Robinhood’s Tenev says retail brokerage agency not thinking about promoting itself regardless of struggles

Vlad Tenev, CEO and co-founder of Robinhood Markets, Inc., is shown on a screen during his company’s IPO at the Nasdaq Market location in Times Square in New York City, U.S., July 29, 2021.

Brendan McDermid | Reuters

Robinhood CEO Vlad Tenev said on Wednesday that the retail brokerage is not looking to be acquired despite announcing major layoffs after another quarter of active users shrank.

“In one word: No,” Tenev said on an investor call when asked about another firm that could have been bought. “I think we’re in a great position as an independent company. I love us as an independent company.”

in May, FTX CEO Sam Bankman-Fried revealed a stake in Robinhood, sparking speculation about a possible takeover bid from the crypto-focused brokerage. Bankman-Fried has since said that FTX is not looking to buy Robinhood outright.

Tenev said Robinhood was on the lookout for potential acquisitions of its own. The company reported $6 billion in cash on its balance sheet at the end of the quarter.

“We really see opportunities, especially in this market environment, to leverage our balance sheet … to acquire companies that will accelerate our work plan,” Tenev said.

The call to Robinhood’s investor came a day after the company announced it was Laying out 23% of their workforce. The company also reported a smaller-than-expected loss for the second quarter, but monthly active users declined and revenue fell more than 40% year-over-year.

Robinhood shares rose 11.7% on Wednesday after the layoff announcement. Some Wall Street analysts said the the company’s cost-cutting efforts could boost the stock.

Robinhood cut full-year expense guidance of about $290 million, including a reduction of about $70 million in share-based compensation. Tenev said the company plans a positive adjusted EBITDA – a measure of profitability that excludes certain costs such as interest and taxes – by the end of the year.

The company cited rate hikes from the Federal Reserve as a source of interest income growth.

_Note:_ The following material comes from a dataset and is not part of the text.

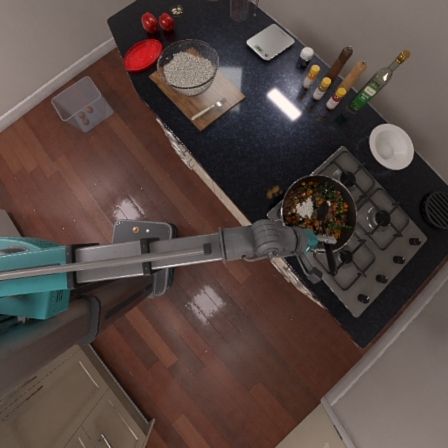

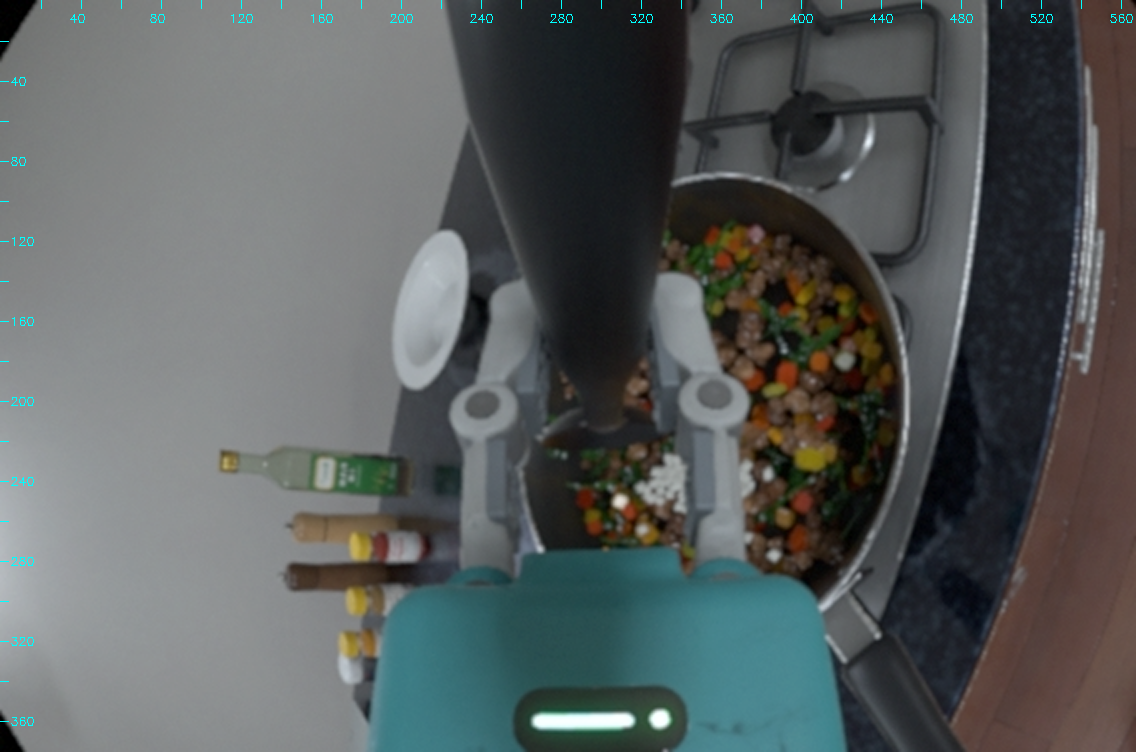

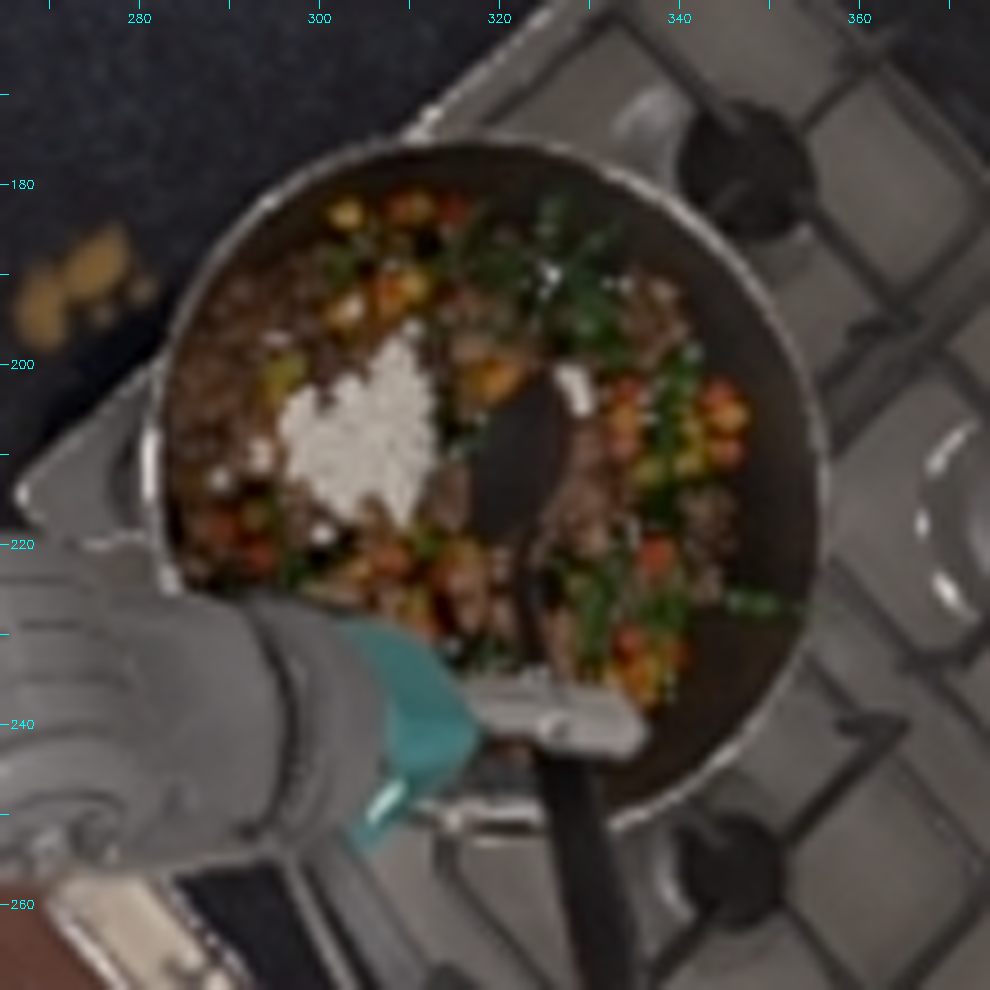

Chief Financial Officer Jason Warnick estimated that each quarter of a percentage point rate hike translates into about $40 million in annual revenue for Robinhood.

“The exact benefit of rate hikes will depend on how customer balances and rates change over time,” Warnick said.

The CFO also said Robinhood’s assets under custody rose above $70 billion in July after declining in the second quarter.

Despite Wednesday’s rally, Robinhood stock is still down nearly 42% for the year and more than 70% from where its IPO was priced last year.